I’ve already got a couple of cons on the schedule for 2009: Phoenix Comicon and Penguicon. I’m sure more will be added, and even though I don’t know what they are, I can tell you with complete honesty that I’m already looking forward to them all.

4 December, 2008 Wil 63 Comments

happiest days sells out – thank you!

We’ve just taken down the ordering page for the Happiest Days of Our Lives at Monolith Press, because the entire second printing is now sold out.

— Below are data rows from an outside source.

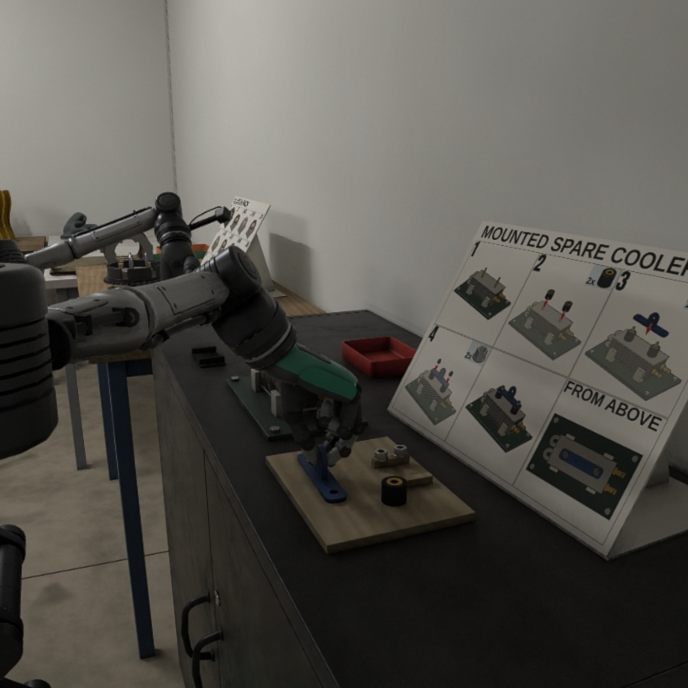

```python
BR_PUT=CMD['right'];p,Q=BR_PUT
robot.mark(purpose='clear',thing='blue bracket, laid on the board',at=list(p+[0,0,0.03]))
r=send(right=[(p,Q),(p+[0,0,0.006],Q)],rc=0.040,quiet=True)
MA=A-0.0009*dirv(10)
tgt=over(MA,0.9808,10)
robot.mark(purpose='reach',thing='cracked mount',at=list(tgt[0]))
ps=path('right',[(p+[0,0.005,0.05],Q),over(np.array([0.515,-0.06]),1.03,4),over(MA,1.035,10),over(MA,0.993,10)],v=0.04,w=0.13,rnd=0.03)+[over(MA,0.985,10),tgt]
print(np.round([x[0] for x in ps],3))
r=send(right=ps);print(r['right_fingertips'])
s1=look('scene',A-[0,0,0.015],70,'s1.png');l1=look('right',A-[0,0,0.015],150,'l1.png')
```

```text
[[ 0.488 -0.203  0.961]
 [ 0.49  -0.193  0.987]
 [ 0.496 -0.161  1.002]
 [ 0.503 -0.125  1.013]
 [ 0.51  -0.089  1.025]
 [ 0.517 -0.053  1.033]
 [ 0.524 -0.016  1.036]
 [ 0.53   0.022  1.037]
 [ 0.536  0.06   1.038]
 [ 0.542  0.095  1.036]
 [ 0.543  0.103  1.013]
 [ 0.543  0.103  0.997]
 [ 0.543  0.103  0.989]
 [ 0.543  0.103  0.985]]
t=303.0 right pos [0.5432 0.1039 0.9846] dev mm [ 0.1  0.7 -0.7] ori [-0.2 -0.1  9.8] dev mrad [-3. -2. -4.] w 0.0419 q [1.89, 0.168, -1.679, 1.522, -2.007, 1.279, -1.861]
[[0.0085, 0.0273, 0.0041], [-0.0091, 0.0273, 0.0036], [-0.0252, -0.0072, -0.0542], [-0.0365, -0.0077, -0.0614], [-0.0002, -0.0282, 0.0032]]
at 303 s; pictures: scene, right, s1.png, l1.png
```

It’s unlikely that I’ll do another Monolith Press printing in the near future, because Subterranean Press will have the special edition in just a few months.

Before I get back to work, I want to thank all of you who have made this moment – the end of one journey and the beginning of another – possible. I’ve been able to sell through two printings of my book entirely via word of mouth, and that’s just un-fucking-believable to me. From the people who told me way back in 2001 to hurry up and write a book, to the people who bought that book, to everyone who bought Happiest Days, to the 300 (holla!) and especially to everyone who told friends and family and helped get my work in front of new readers . . . none of this would be possible without you, and you all have my gratitude.

Once these final orders are processed and shipped, the serious work will begin on the next big Monolith Press project, something super awesome that I’m not quite ready to announce, but I hope will be worth the wait. Feel free to speculate in comments, because that’s always fun.